弁護士会の読書

※本欄の記述はあくまで会員の個人的意見です。

2005年4月12日

怪帝ナポレオン?世

著者:鹿島 茂、出版社:講談社
 すべての世界史的な大事件や大人物は二度あらわれる。一度目は悲劇として、二度目は茶番として。ヘーゲルはこう述べた。これはマルクスの「ルイ・ボナパルトのブリュメール18日」の一節です。私にもそのイメージは強烈でした。私と同世代の著者によるナポレオン3世を復権させようと試みられた本です。
 なるほど、その目的はかなり達せられているように思います。でも、結局のところ本当は茶番だったのではないのか。そういう思いも拭いきれないものがありました。466頁もの大部な本です。ナポレオン3世の生い立ちから、その限界まで、かなりよく分かる本となっています。
 ルイ・ナポレオンは、若いころ牢獄でサン・シモンやプルードンを読み耽っていたというのです。その影響はずっと続いていました。
 労働者階級は、なにものも所有していない。なんとしても、これを持てる者にかえなければならない。労働者階級は、現在、組織もなければ連帯もなく、権利もなければ未来もない。彼らに権利と未来を与え、協同と教育と規律によって、彼らを立ち直らせなければならない。
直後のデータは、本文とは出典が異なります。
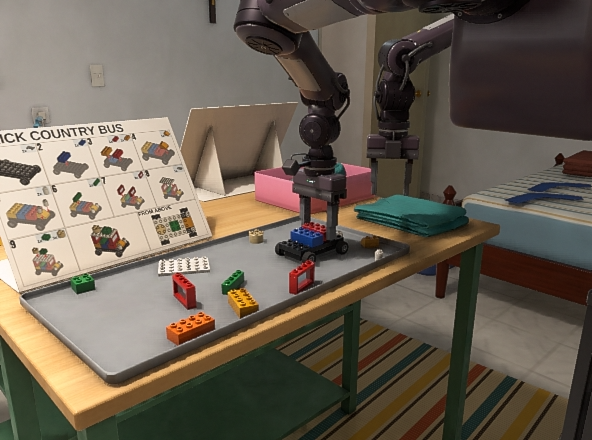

 これが「共産党宣言」が書かれる4年前のルイ・ナポレオンの言葉だというのには腰が抜けるほど驚いてしまいました。ルイ・ナポレオンが大統領に当選したのは、フランスの田舎に住む人々の大半が読み書きができず、ただ耳から入った候補者の名前が親しみのあるものかどうかだけで選ばれたということによる。これにもびっくりします。まるで今日のイメージ選挙と同じです。
 ルイ・ナポレオンの反対派は普通選挙の廃止を狙った。直接的にそれをしたのでは民衆が暴動を起こすので、骨抜きにする方法を考え出した。左翼的な都市部の労働者からのみ選挙権を取り上げるために、有権者の資格を定住期間3年以上の者に限るとした。都市部の労働者の多くは出稼ぎの季節労働者の多くは出稼ぎの季節労働者だったから、これによって1000万人の有権者のうち300万人が参政権を失った。パリでは有権者の63%が資格をなくした。
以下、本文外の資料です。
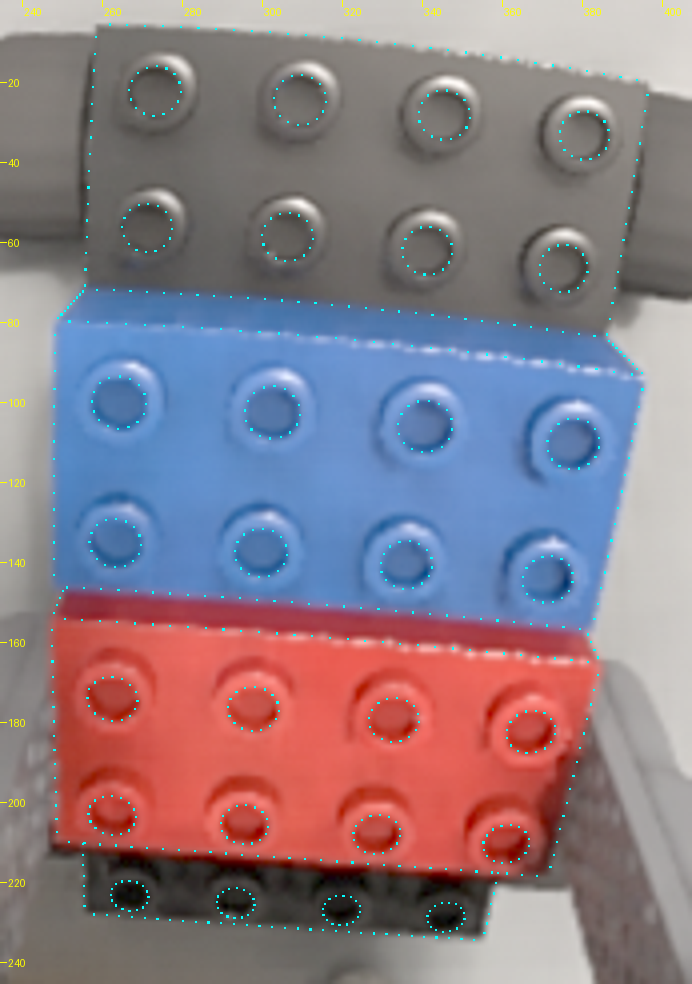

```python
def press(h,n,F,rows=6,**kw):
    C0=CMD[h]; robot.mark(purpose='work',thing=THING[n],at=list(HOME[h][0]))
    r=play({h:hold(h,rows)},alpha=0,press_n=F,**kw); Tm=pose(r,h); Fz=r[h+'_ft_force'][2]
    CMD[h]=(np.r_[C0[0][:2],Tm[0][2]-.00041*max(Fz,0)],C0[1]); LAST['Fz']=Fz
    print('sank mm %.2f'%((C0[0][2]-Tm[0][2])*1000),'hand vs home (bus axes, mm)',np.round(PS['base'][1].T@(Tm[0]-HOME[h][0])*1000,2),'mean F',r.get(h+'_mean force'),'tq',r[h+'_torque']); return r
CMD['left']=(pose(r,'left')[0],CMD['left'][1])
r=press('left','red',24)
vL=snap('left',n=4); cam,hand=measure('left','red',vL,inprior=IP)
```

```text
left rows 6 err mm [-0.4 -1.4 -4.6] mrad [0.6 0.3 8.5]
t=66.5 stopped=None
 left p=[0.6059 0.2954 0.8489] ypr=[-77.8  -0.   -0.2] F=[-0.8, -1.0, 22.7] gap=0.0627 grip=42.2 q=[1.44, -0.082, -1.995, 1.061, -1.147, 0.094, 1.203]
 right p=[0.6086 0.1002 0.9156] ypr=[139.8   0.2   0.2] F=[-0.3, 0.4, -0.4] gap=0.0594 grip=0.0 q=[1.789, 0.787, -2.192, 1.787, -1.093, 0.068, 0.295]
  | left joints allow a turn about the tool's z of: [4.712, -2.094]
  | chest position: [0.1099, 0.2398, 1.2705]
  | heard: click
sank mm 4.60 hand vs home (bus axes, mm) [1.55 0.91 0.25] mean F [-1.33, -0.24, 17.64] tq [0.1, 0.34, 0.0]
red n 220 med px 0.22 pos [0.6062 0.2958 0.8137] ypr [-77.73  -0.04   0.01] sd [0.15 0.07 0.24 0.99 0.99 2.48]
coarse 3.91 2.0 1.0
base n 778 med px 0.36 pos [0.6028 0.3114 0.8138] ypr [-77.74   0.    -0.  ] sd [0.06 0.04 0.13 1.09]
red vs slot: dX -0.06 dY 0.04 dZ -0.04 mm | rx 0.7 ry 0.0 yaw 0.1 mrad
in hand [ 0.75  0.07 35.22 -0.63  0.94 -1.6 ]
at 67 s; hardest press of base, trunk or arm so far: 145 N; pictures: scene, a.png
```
 でも、今の日本でも同じことが行われましたよね。小選挙区制です。お金のかからない選挙になるという「美名」で(もちろん、真っ赤な嘘です)小選挙区制になって、国民のさまざまな意見が国会に反映するのが本当に難しくなりました。今では、中選挙区制に戻すべきだというのが、良識ある人の常識になっているように思います・・・。
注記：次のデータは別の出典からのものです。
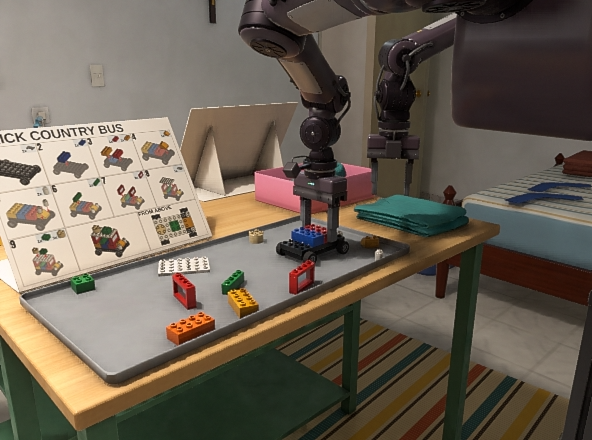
 ルイ・ナポレオンはナポレオン3世になってから、労働者階級に向けた政策を実施していきました。労働者共同住宅をつくり、親が授業料を支払えない子どもへの無償教育の保障、困窮者への裁判費用の免除と官選弁護人の選任、などです。
 オスマンと組んでパリの大改造にも着手し、断行しました。今のパリをつくりあげたのです。しかし、晩年のナポレオン3世はドイツとの戦争にみじめに破れ、ドイツの捕虜になってしまいました。ここらあたりの記述になると著者の弁論は冴えません。やっぱり茶番だったな、そう思ってしまいました。
 マルクスの本を久しぶりに読み返してみたいと思ったことです。